Animais

10/10/2011 – Atualizado em 31/10/2022 – 9:04am

O ato de medicar cães e gatos caminha para uma transformação: a criação de uma central para monitorar reações adversas causadas por remédios e produtos veterinários. É a principal resposta do governo às centenas de mortes provocadas pela vacina antirrábica distribuída pelo Ministério da Saúde no ano passado.
Hoje, se um animal toma um remédio e aparece todo empipocado, com dificuldade de respirar, diarreia e sangramento, muito provavelmente o veterinário fará o que pode para reverter o quadro e o dono gastará o que tem para salvar o bicho. A maioria dos casos termina aí.
Em geral, nem o médico nem o proprietário telefonam para o laboratório. Quando ligam, recebem, no máximo, um reembolso ou um bride. No vácuo da legislação, os fabricantes não têm obrigação de apurar o caso nem de passar a informação adiante. É isso que deve mudar.
O texto que cria a central prevê que os laboratórios tenham telefones e e-mails para receber reclamações dos usuários, investiguem esses problemas e encaminhem relatórios ao governo em até 15 dias. Caberá ao Ministério da Agricultura decidir se serão necessárias medidas corretivas.
É claro que organismos vivos terão sempre reações inesperadas. Isso lei nenhuma será capaz de mudar. Mas é preciso saber se estamos diante de um caso isolado e imponderável ou de uma fórmula farmacêutica que provoca reações em série, que só acabam ocultas por nossa desorganização legal e incapacidade de centralizar informações.

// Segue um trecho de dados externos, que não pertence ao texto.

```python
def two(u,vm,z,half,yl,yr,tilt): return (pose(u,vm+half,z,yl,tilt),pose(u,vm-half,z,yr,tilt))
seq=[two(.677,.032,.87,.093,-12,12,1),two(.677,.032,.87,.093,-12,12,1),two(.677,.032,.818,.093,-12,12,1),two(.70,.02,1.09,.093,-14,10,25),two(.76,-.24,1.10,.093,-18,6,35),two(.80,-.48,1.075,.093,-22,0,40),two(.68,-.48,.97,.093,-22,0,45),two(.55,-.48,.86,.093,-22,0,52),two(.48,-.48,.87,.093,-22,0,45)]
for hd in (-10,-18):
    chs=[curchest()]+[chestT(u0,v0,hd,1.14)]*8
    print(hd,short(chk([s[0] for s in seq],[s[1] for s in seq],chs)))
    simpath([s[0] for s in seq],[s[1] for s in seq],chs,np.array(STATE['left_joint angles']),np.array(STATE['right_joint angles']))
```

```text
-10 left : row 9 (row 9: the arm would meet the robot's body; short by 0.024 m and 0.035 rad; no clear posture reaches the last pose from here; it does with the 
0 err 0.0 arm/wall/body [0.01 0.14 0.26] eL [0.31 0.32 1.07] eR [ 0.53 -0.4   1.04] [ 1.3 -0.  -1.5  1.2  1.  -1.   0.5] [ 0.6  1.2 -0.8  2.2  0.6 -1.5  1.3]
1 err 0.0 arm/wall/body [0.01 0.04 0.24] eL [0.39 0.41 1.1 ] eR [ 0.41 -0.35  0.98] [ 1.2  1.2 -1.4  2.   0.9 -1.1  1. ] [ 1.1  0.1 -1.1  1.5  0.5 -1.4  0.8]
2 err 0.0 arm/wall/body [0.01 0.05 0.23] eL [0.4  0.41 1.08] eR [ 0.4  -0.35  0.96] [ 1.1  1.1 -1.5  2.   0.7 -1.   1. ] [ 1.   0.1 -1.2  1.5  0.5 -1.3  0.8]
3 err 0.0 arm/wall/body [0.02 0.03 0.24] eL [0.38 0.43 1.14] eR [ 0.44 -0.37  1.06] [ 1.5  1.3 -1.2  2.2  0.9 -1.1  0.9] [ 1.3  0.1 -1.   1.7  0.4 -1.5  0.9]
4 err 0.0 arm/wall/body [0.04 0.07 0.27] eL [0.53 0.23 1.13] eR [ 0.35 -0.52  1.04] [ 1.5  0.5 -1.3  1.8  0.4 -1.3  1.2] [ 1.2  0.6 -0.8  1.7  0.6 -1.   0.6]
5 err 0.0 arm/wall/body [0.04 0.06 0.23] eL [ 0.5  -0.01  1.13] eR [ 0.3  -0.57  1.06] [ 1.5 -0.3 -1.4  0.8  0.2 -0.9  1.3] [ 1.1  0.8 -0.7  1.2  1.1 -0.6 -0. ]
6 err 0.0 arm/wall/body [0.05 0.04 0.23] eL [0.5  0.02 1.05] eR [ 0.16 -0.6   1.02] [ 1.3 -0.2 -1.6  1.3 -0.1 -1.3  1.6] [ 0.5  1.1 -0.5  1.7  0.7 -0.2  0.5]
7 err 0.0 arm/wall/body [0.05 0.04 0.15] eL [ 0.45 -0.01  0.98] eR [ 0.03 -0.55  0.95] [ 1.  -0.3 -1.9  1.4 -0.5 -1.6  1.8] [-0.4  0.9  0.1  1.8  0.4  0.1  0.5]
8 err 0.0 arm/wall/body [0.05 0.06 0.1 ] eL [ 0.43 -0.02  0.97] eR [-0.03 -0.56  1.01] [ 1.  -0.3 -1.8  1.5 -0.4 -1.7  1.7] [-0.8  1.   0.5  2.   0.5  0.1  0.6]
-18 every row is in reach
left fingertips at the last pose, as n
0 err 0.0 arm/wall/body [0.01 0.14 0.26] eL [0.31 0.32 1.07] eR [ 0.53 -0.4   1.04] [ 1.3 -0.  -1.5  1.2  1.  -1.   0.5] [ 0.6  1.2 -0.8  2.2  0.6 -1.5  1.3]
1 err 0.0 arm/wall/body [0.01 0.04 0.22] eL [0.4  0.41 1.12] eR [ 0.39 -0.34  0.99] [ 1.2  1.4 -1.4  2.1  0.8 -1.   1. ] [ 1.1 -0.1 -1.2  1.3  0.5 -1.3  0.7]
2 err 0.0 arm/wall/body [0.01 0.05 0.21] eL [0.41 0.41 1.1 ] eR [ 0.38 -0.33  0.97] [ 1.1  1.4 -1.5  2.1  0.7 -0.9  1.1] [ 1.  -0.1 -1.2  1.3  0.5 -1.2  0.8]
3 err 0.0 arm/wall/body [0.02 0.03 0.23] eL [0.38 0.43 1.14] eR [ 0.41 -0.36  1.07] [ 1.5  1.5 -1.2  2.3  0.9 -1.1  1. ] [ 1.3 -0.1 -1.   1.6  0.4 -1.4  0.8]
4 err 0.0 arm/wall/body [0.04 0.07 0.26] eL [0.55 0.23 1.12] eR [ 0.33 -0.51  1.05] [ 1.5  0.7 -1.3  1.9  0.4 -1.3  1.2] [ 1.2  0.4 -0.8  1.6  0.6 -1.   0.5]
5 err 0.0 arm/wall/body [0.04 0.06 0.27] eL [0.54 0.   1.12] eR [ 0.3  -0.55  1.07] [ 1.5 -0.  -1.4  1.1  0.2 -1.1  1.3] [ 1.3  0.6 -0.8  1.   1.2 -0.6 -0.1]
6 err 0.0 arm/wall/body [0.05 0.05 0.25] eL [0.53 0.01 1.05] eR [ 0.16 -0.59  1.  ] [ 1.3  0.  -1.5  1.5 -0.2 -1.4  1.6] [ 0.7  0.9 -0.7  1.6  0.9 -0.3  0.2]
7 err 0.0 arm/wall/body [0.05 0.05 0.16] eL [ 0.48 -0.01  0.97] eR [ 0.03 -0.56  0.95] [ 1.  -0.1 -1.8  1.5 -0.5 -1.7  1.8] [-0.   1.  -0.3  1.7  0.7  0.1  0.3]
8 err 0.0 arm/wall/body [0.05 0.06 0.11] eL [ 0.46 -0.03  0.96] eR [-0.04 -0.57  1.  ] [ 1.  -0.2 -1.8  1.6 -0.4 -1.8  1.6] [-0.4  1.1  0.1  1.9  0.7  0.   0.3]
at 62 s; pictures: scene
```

No caso dos animais, monitorar as reações adversas se torna ainda mais urgente diante de uma segunda falha da legislação. Ao contrário do que acontece com produtos de uso humano, os medicamentos veterinários não precisam passar por ensaios clínicos. Isso significa que não têm de ser testados na espécie em que serão usados antes de irem ao mercado. Como todos nós sabemos que camundongos não são cães, também podemos deduzir que uma droga tenha efeitos diferentes nos dois animais.
Foi isso o que aconteceu com a vacina antirrábica. Análise feita pela USP e revelada pela Folha na última terça-feira indica que ela tinha três vezes mais proteínas bovinas do que suas similares. O que se imagina é que, em concentrações elevadas, essas proteínas tenham desencadeado reações extremas, matando ao menos 210 animais.
A vacina havia sido testada em camundongos e não houve reação alérgica, possivelmente porque a dose é inoculada dentro da cavidade abdominal das cobaias, levando a uma eliminação mais rápida da droga do que quando ela é administrada no músculo ou sob a pele. Não há dúvida de que o problema só veio à tona porque a vacina foi usada em uma campanha de massa.
Ao longo do ano, no entanto, milhares de animais são vacinados e medicados nas clínicas. Quantos deles morreram por reações adversas? É isso que todos nós temos o direito de saber.